Turn back the clock to 1968. Alan Turner of the British foreign office has been sent to Bonn, city of fog and Beethoven, to investigate what has become of Leo Harting, a minor official. It appears he has disappeared along with some sensitive files. There are grave suspicions that Harting may be linked to neo-fascist agitator, Klaus Karfeld.
With his brusque manner and all-to-direct questions, it doesn't take long for Turner to get right up the noses of those involved, especially the head of embassy security, Rawley Bradfield. He also attracts unwanted attention from Ludwig Siebkron, head of the German Interior Ministry.

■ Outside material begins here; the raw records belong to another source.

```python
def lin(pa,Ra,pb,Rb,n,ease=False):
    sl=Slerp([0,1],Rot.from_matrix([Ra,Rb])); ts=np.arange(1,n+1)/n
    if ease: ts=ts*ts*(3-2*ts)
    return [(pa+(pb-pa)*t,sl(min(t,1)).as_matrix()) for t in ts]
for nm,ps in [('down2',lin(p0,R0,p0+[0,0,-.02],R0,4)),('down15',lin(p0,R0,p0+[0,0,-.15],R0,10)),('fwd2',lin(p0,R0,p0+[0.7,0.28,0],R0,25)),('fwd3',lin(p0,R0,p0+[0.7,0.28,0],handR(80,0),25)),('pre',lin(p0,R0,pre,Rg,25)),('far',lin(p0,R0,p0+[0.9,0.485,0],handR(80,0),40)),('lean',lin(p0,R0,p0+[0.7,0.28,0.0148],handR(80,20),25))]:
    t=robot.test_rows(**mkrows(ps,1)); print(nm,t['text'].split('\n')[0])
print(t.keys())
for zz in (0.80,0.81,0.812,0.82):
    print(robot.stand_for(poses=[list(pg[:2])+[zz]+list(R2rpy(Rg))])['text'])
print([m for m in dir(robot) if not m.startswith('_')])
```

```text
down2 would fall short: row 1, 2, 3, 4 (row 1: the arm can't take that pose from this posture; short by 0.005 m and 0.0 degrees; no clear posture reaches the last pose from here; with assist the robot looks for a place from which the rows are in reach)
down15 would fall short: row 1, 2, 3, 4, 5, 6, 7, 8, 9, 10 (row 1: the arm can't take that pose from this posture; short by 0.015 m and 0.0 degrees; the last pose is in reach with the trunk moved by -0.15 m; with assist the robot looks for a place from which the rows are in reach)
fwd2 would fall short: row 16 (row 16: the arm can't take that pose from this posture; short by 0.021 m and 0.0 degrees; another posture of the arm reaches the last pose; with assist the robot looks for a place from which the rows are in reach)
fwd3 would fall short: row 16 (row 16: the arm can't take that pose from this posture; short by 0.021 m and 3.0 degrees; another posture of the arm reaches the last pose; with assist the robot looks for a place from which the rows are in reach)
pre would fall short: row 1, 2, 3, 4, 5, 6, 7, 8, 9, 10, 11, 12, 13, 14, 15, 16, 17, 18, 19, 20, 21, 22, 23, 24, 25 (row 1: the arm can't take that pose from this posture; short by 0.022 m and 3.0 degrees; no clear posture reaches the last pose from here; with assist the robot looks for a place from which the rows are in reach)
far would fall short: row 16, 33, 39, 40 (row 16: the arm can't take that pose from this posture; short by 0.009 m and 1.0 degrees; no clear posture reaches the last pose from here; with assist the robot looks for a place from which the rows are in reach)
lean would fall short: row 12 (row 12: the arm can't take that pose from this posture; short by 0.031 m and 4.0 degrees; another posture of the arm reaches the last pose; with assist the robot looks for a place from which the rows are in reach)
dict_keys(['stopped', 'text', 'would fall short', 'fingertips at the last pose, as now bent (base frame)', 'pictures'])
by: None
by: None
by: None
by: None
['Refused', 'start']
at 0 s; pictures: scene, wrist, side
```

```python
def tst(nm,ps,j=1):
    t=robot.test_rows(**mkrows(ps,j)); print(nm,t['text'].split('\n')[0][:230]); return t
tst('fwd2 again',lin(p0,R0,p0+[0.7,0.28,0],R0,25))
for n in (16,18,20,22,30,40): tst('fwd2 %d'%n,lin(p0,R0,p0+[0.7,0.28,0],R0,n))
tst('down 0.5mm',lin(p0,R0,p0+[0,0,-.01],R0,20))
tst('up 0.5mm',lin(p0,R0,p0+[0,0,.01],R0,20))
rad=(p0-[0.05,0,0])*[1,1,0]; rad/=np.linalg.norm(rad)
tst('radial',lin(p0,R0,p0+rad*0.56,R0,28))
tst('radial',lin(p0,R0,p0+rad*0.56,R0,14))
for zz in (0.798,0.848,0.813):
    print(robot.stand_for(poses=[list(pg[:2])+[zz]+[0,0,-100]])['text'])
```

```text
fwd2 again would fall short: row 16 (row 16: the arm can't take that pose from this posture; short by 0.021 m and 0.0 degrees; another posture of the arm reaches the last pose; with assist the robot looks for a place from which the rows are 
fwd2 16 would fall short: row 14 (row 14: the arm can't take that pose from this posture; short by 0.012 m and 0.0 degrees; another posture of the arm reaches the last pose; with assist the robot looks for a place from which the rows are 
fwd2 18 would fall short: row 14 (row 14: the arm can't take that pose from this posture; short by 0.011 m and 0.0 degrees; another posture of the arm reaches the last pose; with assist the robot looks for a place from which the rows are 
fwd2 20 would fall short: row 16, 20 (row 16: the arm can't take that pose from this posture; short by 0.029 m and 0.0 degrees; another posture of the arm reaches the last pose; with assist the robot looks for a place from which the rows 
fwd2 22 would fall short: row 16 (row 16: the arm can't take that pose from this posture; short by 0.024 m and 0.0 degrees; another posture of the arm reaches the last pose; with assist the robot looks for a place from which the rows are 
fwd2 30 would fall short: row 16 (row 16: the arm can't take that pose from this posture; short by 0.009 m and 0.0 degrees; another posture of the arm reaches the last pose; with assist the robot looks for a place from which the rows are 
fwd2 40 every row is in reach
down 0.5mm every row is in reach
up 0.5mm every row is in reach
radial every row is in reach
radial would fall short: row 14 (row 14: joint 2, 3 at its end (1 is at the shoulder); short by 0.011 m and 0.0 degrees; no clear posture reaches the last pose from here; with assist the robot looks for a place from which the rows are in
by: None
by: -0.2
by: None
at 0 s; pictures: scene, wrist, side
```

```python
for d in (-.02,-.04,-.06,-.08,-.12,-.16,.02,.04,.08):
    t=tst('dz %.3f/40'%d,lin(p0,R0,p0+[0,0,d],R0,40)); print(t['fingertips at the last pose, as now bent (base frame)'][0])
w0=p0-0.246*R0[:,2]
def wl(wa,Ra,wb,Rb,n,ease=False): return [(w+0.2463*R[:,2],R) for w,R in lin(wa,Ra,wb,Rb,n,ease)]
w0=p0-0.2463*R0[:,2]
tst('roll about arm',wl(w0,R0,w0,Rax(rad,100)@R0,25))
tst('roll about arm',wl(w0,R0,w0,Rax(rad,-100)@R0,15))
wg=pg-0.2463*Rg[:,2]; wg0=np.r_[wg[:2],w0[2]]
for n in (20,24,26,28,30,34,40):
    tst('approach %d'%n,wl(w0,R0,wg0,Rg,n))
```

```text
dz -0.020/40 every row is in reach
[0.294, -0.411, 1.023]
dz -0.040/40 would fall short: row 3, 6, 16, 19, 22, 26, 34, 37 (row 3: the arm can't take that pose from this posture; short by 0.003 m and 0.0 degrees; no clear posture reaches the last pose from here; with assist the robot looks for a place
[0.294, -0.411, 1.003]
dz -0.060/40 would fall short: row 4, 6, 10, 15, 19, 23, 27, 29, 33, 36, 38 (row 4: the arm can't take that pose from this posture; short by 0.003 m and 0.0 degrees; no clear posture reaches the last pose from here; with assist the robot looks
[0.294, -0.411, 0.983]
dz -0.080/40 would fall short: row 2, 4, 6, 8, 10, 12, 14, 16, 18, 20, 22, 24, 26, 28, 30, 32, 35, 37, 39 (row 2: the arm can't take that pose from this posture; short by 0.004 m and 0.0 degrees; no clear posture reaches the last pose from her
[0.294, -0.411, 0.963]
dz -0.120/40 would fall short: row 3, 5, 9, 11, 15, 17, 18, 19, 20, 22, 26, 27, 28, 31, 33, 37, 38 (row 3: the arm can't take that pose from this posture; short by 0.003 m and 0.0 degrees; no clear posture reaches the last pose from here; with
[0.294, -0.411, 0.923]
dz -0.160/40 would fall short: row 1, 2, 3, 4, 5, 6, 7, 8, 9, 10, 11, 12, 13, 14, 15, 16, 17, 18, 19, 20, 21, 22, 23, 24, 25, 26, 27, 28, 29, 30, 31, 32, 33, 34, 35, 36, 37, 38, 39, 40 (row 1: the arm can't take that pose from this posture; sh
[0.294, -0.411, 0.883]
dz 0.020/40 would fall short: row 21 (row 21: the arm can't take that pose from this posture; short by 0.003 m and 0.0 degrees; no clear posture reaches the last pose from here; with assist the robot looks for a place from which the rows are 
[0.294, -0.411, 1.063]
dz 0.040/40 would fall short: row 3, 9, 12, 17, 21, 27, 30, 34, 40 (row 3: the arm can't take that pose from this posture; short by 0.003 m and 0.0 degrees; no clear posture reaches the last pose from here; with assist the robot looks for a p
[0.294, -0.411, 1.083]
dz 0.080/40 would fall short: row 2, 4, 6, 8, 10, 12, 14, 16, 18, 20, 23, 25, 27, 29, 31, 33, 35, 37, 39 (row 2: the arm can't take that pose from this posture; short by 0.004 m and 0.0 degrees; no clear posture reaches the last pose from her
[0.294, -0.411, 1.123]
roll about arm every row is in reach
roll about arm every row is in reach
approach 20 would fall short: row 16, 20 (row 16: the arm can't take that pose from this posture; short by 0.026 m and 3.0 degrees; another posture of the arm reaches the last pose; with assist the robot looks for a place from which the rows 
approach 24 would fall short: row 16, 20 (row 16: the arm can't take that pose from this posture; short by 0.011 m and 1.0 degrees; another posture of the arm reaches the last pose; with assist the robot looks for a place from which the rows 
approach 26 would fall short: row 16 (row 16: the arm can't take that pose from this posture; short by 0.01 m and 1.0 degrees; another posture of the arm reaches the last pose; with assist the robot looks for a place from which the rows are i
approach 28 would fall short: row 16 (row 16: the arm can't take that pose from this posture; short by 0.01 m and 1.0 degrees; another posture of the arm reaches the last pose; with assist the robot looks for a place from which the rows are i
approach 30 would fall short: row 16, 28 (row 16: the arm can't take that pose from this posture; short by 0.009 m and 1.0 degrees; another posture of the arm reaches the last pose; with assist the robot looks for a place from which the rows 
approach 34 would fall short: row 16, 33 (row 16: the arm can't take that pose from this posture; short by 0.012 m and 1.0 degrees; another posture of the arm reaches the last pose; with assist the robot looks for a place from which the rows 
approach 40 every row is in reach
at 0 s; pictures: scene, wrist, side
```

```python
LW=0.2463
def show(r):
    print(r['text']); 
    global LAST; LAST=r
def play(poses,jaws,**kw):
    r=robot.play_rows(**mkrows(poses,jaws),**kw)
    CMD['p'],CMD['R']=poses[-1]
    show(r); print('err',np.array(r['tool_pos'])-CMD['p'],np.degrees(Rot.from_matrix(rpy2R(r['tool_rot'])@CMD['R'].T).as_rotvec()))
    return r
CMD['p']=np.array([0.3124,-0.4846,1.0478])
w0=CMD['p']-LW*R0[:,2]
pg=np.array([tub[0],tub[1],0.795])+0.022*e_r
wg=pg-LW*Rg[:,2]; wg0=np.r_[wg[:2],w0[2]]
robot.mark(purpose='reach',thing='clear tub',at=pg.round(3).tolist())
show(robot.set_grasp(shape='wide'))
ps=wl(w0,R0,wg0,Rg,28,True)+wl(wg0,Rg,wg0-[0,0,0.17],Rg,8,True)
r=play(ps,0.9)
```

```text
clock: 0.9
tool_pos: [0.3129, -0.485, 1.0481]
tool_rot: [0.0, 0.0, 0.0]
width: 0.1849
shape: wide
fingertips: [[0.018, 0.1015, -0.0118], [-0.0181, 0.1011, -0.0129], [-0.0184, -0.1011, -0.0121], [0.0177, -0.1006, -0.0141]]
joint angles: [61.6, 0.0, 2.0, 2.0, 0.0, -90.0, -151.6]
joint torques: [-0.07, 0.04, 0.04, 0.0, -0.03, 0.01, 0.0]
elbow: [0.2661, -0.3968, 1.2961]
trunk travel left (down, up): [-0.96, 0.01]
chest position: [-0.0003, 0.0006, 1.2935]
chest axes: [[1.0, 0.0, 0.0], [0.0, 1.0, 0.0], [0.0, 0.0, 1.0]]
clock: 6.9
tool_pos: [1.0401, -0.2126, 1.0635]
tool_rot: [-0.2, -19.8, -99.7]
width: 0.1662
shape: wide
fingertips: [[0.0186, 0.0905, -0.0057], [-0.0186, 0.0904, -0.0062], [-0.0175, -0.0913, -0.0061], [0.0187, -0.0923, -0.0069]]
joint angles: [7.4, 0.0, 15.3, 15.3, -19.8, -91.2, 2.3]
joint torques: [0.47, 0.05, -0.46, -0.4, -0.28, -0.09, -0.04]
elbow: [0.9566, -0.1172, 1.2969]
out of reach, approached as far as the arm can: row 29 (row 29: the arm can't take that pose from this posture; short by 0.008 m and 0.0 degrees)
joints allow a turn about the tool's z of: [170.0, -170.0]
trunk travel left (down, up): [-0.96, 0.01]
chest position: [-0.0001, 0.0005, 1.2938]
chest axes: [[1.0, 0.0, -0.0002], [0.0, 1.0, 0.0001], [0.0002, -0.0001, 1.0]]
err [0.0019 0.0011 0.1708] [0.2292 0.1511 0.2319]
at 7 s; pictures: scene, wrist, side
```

Was Harting a hard-working office drone? A bit of a lad who liked the occasional foray into Cologne's night life? A manipulative master of misdirection? A true believer working against American and British interests? As Turner discovers the truth is, as ever, more complicated that anyone suspects.
I listened to this for a diversion during a long commute. It's a time capsule, with the style and attitudes pretty much what one would expect of that era. Hepton and Haigh were good in their roles. The setting may be of added interest if one is familiar with Bonn and Bad Godesberg.
"Good but not classic Le Carre"
Le Carre is a consistently adept storyteller and his earlier novels now have the added appeal of nostalgia, in this case the civil unrest of the late 1960s. This dramatisation is unusual for a Le Carre spy story both in terms of its protagonist and adversary. The protagonist comes across as far more working class than the usual public school Le Carre spies and the adversary, a resurgent neo-Nazi group, is far less plausible than the Moscow Centre characters we are familiar with from the other novels. But it’s an engaging story and is well worth a listen.